Her face turned serious. "You're also very, very lucky,"
"Who was that man?" I demanded.
She looked me directly in the eyes. "Madeleine. How often, exactly, have you gone out alone in a port?"
"Once!" I tried to fire all my indignance into that syllable.
"Once before?"
I suddenly wanted to shrink down into myself, compress myself like a telescope. "No. That was the one time,"
The Lady Captain's eyebrows drew together and she shook her head. She muttered something under her breath.
"I found you in the arms of a man I doubt you had ever met, which I wouldn't blame you for singularly since I was about to do a similar thing myself. It gets lonely out on the sea, with only men for company. But I figured you and I are not similar people and would not have the same inclinations. Anyway,"
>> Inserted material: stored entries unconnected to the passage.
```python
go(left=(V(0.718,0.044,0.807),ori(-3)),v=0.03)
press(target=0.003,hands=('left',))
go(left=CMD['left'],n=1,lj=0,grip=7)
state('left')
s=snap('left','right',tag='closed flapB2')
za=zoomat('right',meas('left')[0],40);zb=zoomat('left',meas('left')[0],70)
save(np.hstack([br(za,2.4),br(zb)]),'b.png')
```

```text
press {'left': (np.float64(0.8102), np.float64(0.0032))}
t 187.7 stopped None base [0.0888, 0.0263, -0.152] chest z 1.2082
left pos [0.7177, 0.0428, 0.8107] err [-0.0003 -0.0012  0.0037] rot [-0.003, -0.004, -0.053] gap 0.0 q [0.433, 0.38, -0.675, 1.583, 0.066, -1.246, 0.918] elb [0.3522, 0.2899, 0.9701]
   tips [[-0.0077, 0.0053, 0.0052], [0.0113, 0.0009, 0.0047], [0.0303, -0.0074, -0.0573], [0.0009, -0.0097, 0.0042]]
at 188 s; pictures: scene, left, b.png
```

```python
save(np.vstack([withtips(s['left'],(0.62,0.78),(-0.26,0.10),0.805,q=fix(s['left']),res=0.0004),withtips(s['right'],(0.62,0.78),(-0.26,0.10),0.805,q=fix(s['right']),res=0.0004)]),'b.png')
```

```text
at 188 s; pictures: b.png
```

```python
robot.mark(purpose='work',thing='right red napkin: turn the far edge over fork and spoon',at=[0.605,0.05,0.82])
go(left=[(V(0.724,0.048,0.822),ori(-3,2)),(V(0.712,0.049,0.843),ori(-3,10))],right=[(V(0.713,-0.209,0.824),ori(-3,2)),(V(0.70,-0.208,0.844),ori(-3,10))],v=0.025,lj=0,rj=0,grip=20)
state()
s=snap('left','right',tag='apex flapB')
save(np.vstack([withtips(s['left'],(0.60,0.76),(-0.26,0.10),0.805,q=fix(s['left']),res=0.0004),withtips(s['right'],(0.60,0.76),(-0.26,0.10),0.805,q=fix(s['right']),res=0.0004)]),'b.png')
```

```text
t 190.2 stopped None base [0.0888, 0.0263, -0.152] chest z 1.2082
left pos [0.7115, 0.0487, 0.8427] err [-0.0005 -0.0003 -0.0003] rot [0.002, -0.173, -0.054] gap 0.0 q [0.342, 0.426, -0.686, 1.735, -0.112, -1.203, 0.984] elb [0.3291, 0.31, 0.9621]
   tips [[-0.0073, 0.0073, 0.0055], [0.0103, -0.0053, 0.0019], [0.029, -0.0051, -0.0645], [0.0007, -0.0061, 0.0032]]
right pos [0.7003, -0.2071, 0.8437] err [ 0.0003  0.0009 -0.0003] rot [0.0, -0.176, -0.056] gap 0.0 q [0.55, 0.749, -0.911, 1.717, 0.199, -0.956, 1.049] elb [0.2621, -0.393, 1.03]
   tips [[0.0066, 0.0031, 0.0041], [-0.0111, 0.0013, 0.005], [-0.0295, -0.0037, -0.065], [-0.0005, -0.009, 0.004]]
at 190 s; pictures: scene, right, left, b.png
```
I was not going to get out of this easily. From what I could gather, it was night time and the ship was back on the open water.
"So I was coming back from the bordel, and I saw you being carried by this man and I asked him where he was going and who the young lady was, and he said you were his cousin, Anna, and you had gotten dreadfully sick from some pastries and he was simply taking you home. This alarmed me for two reasons: there are no pastry shops in the direction you were coming from and your name is not Anna. So I obviously had to take out my little knife, see?"
At this point she got up and pulled out a rather large knife from her dresser drawer.
I saw. It had a rather jagged looking edge, as though it had been shattered and refiled into something vaguely resembling an ancient spear.
She smirked. "And simply give it a little taste of his insides. I let him down on the sidewalk and told passersby he must have had a bad pastry, then picked you up and took you back to the ship. By all accounts I should've left you there,"
"But why did you kill him?"
She set the knife down. "Do you know what that man was?"
I shook my head no.
"That man was planning on selling you to some rich man to be, to put it politely, deflowered. To put it impolitely, Madeleine, you almost got abducted and raped,"
Understanding widened my eyes.
"It's been two days since then." She sat down in a chair. "And if you don't mind, I would like to sleep in my bed soon."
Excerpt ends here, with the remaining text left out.